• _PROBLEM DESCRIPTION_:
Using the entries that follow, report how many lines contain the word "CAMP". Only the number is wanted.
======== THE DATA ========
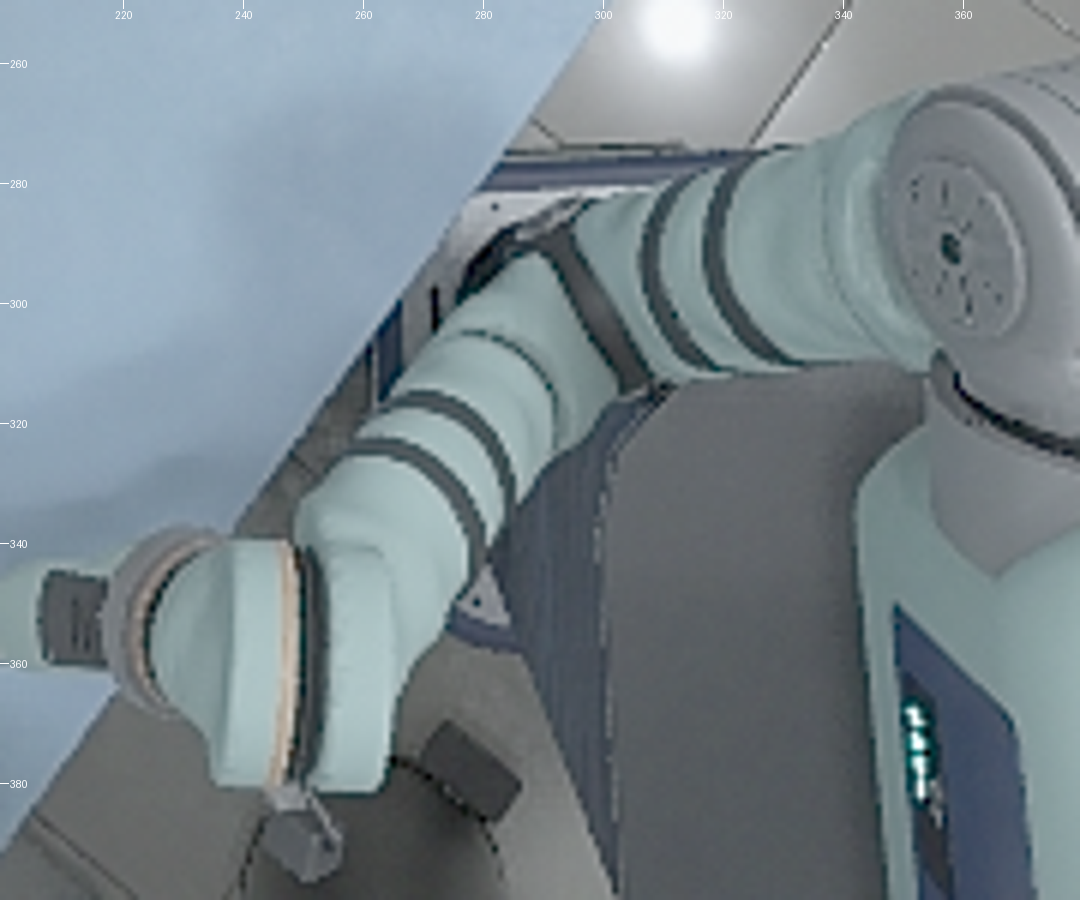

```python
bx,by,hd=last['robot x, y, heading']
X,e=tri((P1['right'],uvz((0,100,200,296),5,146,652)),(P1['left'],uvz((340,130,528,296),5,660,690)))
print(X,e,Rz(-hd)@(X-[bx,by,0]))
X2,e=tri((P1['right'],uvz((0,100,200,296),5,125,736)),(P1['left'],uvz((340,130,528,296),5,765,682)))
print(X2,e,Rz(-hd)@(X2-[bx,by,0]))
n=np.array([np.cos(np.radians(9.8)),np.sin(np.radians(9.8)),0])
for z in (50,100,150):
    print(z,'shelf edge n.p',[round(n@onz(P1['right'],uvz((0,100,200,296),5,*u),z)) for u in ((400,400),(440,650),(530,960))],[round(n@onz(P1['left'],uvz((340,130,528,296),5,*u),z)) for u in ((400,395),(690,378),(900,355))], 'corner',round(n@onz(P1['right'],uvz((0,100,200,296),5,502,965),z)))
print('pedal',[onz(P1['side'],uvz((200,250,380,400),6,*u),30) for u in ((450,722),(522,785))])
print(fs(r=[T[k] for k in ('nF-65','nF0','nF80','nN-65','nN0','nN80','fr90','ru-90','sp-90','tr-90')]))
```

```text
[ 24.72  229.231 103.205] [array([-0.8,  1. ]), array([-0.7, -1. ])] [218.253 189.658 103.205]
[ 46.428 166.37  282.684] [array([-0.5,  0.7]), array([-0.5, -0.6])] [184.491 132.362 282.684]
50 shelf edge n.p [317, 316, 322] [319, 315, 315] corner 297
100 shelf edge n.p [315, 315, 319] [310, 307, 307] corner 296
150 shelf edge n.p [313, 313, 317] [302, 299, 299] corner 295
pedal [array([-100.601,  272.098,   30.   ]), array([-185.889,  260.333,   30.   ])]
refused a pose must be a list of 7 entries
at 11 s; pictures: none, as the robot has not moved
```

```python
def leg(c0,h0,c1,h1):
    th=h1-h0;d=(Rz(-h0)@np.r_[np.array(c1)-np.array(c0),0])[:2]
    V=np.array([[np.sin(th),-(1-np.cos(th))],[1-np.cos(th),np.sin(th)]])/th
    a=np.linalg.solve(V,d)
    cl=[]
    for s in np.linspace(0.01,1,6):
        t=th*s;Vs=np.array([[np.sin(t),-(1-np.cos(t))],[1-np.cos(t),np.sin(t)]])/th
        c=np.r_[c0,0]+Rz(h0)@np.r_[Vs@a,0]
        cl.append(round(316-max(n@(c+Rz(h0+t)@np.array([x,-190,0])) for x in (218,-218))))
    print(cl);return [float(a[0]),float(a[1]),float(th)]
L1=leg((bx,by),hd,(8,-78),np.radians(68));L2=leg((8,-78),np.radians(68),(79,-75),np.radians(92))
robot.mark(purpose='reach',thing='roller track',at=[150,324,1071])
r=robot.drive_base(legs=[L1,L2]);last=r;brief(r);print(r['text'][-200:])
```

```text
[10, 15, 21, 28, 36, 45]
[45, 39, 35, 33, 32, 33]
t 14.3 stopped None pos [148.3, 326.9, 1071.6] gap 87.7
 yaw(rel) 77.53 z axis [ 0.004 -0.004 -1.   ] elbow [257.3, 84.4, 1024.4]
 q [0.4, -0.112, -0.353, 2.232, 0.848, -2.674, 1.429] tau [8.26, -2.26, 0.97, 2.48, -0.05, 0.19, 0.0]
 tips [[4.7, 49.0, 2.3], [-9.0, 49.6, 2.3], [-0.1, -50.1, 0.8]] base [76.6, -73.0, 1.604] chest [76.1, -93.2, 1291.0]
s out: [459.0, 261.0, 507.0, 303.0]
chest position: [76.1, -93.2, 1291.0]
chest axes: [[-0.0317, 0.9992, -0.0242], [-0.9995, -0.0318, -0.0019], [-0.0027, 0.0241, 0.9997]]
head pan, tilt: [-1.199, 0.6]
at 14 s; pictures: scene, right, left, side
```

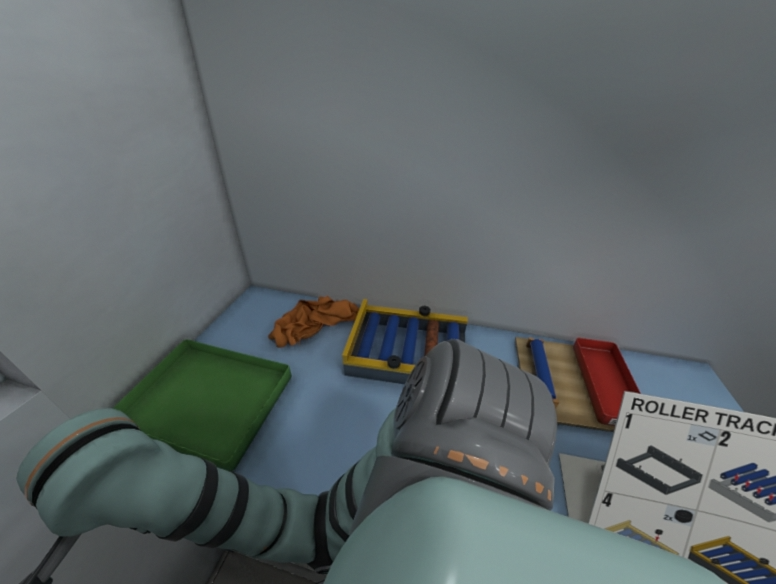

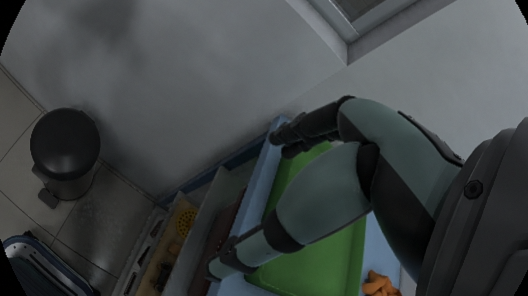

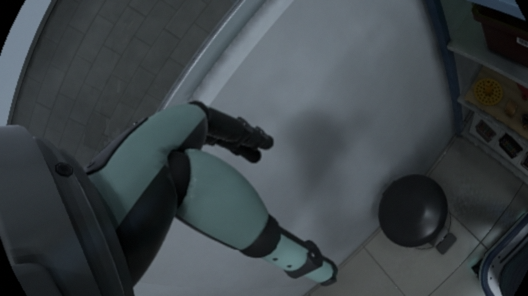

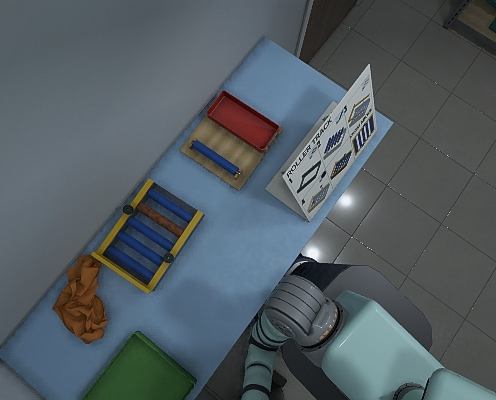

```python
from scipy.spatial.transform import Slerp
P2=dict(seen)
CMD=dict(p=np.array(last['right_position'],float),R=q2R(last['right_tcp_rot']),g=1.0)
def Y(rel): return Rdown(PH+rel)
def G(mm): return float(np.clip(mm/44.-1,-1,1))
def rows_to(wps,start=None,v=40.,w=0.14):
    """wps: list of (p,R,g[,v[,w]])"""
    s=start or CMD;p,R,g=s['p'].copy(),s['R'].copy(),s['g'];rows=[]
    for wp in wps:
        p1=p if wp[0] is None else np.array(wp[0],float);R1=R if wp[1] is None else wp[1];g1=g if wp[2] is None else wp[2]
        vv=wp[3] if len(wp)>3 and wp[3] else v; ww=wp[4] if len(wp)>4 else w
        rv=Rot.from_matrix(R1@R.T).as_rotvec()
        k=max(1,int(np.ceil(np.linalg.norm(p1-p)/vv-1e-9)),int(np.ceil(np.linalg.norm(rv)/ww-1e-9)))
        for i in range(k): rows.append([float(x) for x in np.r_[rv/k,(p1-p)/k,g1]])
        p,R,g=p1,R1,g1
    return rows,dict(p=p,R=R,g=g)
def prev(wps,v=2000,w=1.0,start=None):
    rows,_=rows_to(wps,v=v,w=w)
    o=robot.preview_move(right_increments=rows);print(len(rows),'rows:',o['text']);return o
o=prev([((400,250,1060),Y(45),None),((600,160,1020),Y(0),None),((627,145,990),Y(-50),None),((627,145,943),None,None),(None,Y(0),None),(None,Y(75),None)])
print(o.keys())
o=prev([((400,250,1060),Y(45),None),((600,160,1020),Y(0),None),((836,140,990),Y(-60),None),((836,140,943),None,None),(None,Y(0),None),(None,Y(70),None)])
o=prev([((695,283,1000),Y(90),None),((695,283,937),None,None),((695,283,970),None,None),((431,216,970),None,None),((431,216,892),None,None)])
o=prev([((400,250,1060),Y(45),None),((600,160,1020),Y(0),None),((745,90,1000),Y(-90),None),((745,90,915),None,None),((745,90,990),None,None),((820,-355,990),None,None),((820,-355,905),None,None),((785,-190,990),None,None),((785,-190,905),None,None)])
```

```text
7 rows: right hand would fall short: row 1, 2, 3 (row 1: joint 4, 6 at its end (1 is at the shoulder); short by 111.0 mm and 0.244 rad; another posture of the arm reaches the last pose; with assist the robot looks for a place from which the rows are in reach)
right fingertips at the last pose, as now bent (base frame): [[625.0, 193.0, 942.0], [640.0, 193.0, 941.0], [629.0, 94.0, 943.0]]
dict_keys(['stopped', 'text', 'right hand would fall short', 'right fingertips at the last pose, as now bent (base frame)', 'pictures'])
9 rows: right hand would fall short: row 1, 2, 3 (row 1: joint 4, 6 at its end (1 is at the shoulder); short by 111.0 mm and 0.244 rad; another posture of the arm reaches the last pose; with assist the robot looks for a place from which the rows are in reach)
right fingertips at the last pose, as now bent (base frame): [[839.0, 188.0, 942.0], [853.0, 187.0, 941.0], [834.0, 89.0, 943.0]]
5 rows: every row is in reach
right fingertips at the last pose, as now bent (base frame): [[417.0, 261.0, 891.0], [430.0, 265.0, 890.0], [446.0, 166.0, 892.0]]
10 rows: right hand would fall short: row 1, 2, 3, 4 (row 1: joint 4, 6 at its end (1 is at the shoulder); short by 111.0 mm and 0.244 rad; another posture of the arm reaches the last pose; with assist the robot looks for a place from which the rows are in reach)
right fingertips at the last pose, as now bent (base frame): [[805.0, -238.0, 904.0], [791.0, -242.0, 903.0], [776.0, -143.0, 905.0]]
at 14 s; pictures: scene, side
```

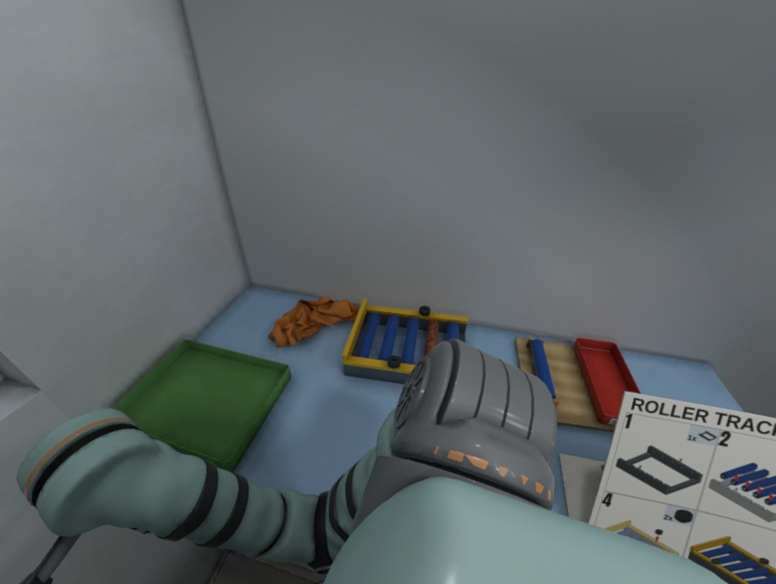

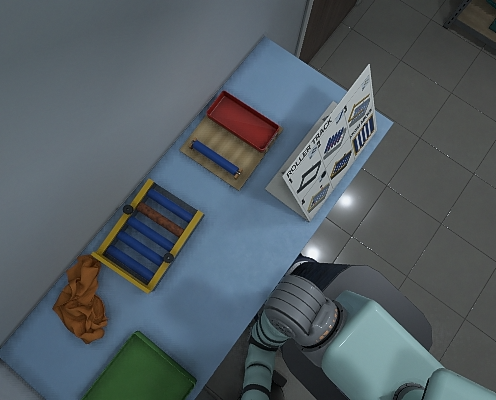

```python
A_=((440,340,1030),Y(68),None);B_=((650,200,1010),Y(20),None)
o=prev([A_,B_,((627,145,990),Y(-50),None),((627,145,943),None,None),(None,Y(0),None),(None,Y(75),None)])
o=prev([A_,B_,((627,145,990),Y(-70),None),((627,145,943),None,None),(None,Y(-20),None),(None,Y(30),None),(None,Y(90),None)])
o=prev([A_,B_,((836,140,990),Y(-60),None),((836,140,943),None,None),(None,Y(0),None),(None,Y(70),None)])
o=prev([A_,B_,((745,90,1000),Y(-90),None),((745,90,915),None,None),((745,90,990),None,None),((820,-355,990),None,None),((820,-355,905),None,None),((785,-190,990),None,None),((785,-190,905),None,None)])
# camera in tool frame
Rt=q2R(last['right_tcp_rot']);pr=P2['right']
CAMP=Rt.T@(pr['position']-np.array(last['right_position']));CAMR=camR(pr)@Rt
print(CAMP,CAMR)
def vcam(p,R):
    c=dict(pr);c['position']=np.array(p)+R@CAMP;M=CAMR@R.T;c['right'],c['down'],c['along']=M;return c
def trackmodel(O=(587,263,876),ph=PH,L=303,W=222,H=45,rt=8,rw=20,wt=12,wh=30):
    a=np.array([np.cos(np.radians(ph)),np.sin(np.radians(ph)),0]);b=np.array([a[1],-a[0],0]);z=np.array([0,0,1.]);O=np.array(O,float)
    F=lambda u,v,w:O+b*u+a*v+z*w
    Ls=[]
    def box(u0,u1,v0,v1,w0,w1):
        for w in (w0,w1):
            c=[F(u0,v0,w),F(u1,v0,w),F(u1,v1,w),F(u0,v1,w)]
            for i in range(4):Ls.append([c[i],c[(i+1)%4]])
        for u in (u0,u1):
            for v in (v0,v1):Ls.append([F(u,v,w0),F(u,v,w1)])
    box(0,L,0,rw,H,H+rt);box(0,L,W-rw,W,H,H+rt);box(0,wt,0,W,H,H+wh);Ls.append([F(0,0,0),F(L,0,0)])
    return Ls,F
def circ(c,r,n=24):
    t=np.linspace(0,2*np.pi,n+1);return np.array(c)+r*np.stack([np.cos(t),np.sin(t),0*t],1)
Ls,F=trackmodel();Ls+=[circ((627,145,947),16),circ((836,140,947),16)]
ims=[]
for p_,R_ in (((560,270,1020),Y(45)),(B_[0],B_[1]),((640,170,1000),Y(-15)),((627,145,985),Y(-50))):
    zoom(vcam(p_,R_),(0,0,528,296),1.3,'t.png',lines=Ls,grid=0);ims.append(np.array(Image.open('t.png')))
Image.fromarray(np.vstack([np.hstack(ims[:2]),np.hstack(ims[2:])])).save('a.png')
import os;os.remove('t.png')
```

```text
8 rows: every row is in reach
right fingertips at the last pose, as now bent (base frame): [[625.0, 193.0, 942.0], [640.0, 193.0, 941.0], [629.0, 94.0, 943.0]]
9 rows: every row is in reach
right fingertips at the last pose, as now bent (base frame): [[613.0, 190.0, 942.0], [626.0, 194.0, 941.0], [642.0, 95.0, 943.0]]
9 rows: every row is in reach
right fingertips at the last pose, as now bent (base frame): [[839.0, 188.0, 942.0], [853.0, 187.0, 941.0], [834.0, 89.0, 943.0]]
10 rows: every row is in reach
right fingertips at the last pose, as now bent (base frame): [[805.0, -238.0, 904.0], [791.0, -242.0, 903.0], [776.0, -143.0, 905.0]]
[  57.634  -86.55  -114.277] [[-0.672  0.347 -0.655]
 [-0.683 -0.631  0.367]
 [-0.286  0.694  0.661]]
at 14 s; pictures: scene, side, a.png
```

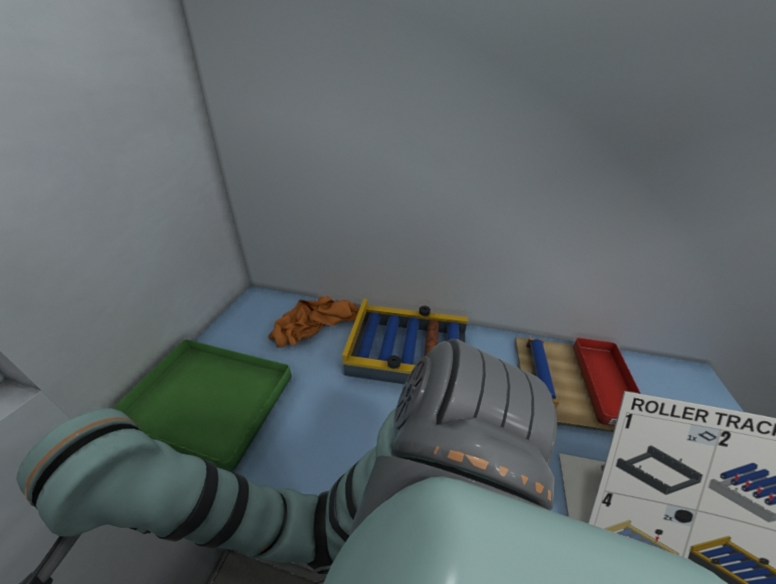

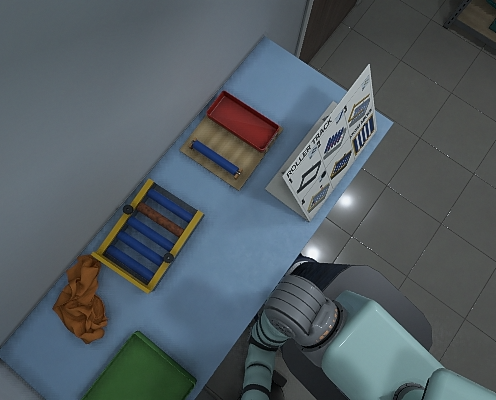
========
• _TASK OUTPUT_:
3